As many as 2 million accounts of the company's 77 million subscribers may have been affected.

T-Mobile, in a statement, said no financial data – including credit card information – passwords or social security numbers were compromised.

U.S. Patent And Trademark Office Database Suffers Week-Long Outage

The U.S. Patent and Trademark Office Wednesday was finally able to restart the database system at the core of its patent application filing and retrieval systems after the system had been down for a week.

The USPTO's Patent Application Locating and Monitoring (PALM) database experienced an "issue" and went down just after 4:30 on Aug. 15 while the office was performing "emergency IT maintenance" on the system, according to the Meritalk.com website.

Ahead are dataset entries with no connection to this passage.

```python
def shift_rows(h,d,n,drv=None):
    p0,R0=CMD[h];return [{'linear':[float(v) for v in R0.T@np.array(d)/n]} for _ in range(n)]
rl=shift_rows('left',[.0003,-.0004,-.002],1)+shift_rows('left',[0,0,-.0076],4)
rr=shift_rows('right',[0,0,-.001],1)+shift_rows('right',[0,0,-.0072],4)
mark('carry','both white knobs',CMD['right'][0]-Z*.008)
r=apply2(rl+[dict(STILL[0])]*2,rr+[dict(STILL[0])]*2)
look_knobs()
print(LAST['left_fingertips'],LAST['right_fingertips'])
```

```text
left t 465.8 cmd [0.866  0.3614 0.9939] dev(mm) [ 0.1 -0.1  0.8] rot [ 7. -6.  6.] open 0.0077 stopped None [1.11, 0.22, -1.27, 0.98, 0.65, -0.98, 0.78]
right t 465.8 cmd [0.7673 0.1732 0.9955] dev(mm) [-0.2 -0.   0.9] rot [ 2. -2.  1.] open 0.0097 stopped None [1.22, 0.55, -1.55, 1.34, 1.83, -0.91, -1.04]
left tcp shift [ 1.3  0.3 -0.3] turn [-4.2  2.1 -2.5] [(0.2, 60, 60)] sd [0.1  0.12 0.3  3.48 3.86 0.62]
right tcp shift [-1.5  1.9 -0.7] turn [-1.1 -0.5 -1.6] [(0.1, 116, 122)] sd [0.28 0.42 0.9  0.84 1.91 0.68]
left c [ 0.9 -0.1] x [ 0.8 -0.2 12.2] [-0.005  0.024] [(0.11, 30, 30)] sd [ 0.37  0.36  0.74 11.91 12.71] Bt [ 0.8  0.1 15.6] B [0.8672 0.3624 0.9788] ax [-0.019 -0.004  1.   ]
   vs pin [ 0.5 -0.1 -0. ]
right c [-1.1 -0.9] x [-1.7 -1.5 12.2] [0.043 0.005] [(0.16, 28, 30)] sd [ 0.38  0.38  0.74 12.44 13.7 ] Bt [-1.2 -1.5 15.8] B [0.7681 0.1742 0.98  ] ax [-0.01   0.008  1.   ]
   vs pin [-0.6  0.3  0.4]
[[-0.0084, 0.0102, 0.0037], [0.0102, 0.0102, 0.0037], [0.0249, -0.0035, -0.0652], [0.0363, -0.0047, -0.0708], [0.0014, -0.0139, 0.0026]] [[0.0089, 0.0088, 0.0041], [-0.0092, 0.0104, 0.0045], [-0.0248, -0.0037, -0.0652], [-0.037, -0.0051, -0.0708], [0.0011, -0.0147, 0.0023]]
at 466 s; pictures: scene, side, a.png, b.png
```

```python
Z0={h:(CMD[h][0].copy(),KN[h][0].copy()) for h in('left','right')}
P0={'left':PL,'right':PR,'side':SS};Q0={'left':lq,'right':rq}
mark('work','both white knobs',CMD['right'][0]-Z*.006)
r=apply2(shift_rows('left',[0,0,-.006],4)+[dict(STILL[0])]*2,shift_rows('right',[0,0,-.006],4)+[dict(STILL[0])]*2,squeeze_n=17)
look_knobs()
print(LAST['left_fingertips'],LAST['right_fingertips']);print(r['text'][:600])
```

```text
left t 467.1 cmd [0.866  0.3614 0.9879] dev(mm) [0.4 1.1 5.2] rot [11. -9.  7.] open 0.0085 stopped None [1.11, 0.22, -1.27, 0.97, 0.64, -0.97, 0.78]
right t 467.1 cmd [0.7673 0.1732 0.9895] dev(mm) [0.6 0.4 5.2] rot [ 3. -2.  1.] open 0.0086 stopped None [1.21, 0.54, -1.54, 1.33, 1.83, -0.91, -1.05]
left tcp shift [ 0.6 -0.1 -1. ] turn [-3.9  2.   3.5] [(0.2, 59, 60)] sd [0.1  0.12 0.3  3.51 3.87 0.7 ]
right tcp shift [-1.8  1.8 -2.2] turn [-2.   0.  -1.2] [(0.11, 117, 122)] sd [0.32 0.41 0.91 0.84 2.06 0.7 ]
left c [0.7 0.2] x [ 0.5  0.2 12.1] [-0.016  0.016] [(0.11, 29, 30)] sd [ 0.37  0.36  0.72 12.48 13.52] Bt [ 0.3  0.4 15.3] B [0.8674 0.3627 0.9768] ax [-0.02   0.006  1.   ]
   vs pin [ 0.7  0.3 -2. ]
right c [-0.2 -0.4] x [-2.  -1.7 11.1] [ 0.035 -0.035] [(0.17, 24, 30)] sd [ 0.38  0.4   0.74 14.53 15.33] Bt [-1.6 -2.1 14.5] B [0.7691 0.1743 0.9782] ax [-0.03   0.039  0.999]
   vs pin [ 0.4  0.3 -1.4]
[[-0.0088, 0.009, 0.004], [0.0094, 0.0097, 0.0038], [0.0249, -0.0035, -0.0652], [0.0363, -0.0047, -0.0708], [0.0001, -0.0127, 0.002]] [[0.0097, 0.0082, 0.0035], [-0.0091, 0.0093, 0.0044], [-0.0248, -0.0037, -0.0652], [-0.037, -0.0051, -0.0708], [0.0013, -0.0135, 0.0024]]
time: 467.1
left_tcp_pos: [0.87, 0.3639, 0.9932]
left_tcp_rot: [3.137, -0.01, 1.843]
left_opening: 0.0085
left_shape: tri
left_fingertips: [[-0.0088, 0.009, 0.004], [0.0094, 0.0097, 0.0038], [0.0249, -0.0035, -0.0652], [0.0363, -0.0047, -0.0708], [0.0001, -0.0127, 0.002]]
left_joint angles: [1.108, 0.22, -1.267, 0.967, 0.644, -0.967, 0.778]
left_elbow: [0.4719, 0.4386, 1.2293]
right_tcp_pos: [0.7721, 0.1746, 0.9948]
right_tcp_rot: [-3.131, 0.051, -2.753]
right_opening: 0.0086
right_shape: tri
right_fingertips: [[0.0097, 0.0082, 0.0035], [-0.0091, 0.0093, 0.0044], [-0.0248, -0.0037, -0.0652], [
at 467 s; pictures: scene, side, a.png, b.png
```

The database is at the core of more than a dozen USPTO applications including the Electronic Filing System (EFS) and the Patent Application Information Retrieval System (PAIR).

During the outage patent applications could not be filed or viewed and fees could not be paid.

Service for filing applications and paying fees was restored Aug. 22, but the USPTO advised that viewable PAIR content may not be valid past Aug. 15, according to a story on the World Intellectual Property Review website.

Adobe Issues Unscheduled Patches To Fix Critical Photoshop CC Vulnerabilities

Adobe developers scrambled this week to issue patches to fix two critical flaws in the vendor's Photoshop Creative Cloud application that could allow hackers to hijack a system.

The patches fix memory corruption vulnerabilities that could leave Photoshop CC systems open to remote code execution by malicious files, according to an Adobe security bulletin.

Adobe generally issues software updates and patches on "Patch Tuesday," which was last week when the company issued 11 fixes. But the Photoshop CC vulnerabilities were considered critical enough that the company couldn't wait to issue fixes.

The bugs were discovered by Kushal Arvind Shah, a senior security research engineer in Fortinet's FortiGuard Labs.

Microsoft Under Investigation For Possible Bribery In Hungary

U.S. authorities, including the U.S. Department of Justice and the U.S. Securitis and Exchange Commission, are investigating Microsoft for possible bribery and corruption in software sales in Hungary, according to a Wall Street Journal story.

Microsoft allegedly sold software applications such as Word and Excel at deep discounts to middlemen companies, who then re-sold the products to Hungarian government agencies at much higher prices, according to the report. The investigation includes whether the price differences constituted government kickbacks.

Microsoft, which is cooperating with the Justice Department and SEC investigations, has conducted its own investigation and has reportedly fired four employees in the case.